Poèmes

Les Petites Hontes

par André Schmitz

Les petites hontes que vos doigts égrènent dans la poche de votre caban et qui n'ont pas honte de gangrener vos jours - les heureux et les pluvieux.

dites-leur, je vous prie,

qu'elles peuvent venir prendre des repos

dans les poches de mon paletot

- et vous laisser vous refaire une innocence

Au loin, la voix lente et slave de la soprano, dont le chant coule parallèle aux eaux du fleuve...

-
J'emporterais bien quelque chose de vous, lui avait dit celui qui l'avait approchée sans jamais pouvoir la rejoindre.

Et elle lui avait donné, un peu gênée, le meilleur de ce qu'elle ne possédait pas.

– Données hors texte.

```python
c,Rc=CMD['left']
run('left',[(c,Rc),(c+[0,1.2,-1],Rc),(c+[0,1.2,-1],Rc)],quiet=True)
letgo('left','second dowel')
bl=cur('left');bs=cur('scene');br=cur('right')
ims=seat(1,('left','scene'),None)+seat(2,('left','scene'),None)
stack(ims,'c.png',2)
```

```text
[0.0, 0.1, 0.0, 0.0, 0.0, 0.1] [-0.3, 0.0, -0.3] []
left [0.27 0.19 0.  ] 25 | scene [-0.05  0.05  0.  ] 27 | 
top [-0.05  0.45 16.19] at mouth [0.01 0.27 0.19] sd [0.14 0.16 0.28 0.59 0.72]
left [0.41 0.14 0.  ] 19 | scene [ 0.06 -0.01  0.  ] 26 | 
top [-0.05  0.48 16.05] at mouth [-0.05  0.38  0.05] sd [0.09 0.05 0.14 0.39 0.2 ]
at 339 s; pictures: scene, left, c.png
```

C'est la grande mort que chacun porte en soi '

Et c'est peut-être pour mieux la voir et la toucher, cette mort, que des passantes aveugles offrent à chacun yeux et ventre à dévorer, âme et états d'âme
à renifler.

Et c'est la mort - toujours elle -, qui, honteuse, se vautre dans les corps qui la portent si bien.

Il met votre nom dans sa bouche.

Et commence la lente rumination

de nommer, en broyant d'abord les consonnes,

et puis en savourant les voyelles

dans une tendresse muette de salives

Commence ainsi le crime d'aimer.

Les écailles, les écorces de la mer ont des rugosités couleur rouille.
Le savent bien les passagers clandestins quand le soleil se couche sur les peaux.

Le ventre des eaux par contre est soyeux.
Le savent bien tous les
Jonas et les noyés

- ces voyageurs du dedans,

et les bateaux ivres dont la quille

éclate, comme on sait,

sur l'ordre d'un capitaine adolescent

On lui a donné la robe de sa fille à renifler.
Elle a humé comme une bête, visage enfoui dans l'étoffe encore chaude.
Elle a hurlé animalement sa douleur

- et son bonheur de pouvoir enfin rejoindre dans la mort l'enfant qui la met au monde.